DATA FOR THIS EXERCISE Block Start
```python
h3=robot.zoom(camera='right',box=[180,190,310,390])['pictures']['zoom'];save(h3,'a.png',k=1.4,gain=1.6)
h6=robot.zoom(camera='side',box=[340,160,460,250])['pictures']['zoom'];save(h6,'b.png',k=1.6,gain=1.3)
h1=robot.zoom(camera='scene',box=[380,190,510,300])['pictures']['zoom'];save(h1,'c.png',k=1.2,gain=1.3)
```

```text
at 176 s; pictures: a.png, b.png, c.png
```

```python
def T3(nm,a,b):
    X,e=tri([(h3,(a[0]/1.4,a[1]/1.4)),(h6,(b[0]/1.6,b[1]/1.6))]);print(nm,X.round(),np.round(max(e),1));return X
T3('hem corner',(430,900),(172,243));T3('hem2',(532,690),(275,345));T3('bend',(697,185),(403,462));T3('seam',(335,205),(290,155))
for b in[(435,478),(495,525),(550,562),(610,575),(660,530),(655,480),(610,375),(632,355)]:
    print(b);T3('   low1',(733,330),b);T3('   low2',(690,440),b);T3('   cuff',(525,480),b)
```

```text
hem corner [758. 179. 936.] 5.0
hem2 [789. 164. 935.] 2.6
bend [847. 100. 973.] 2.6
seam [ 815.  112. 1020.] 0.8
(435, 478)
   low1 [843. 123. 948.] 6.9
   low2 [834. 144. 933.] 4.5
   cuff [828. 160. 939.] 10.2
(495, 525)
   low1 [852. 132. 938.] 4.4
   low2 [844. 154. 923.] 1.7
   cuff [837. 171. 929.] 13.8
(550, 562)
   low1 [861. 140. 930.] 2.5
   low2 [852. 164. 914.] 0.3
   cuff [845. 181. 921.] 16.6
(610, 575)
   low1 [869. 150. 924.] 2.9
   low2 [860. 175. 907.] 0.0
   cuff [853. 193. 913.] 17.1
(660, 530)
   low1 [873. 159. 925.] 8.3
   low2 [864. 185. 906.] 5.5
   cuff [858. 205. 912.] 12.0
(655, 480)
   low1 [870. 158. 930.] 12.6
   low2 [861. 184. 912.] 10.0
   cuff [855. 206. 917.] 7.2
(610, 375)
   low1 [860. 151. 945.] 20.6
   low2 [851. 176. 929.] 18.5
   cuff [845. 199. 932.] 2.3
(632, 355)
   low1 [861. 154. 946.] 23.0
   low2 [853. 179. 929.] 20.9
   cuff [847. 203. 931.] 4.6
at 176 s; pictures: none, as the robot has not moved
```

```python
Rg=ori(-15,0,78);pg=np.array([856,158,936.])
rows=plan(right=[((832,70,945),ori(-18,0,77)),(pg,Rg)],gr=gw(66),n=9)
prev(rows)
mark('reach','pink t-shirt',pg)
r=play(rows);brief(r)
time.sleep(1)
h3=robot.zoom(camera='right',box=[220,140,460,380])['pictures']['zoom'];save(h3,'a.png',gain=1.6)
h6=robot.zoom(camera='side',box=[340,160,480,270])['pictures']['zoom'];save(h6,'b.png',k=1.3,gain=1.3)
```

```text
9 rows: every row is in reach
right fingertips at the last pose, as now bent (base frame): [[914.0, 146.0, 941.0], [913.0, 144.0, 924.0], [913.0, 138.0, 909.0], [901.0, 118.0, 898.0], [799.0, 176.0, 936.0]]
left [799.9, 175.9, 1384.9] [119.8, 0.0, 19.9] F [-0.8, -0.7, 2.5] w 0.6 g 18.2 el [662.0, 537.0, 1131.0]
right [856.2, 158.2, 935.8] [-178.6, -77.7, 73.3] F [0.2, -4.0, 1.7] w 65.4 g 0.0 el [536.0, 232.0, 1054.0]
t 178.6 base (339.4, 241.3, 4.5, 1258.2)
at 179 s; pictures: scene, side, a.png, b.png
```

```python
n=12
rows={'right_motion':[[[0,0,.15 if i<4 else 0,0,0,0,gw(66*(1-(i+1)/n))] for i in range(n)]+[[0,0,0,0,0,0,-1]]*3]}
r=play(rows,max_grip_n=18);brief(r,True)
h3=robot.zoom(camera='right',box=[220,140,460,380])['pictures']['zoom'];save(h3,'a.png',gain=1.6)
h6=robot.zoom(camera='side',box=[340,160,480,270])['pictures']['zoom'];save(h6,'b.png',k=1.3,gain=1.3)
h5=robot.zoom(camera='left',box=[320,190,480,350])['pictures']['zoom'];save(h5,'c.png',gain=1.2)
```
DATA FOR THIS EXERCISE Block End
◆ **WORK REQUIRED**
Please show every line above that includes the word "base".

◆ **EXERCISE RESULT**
right fingertips at the last pose, as now bent (base frame): [[914.0, 146.0, 941.0], [913.0, 144.0, 924.0], [913.0, 138.0, 909.0], [901.0, 118.0, 898.0], [799.0, 176.0, 936.0]]
t 178.6 base (339.4, 241.3, 4.5, 1258.2)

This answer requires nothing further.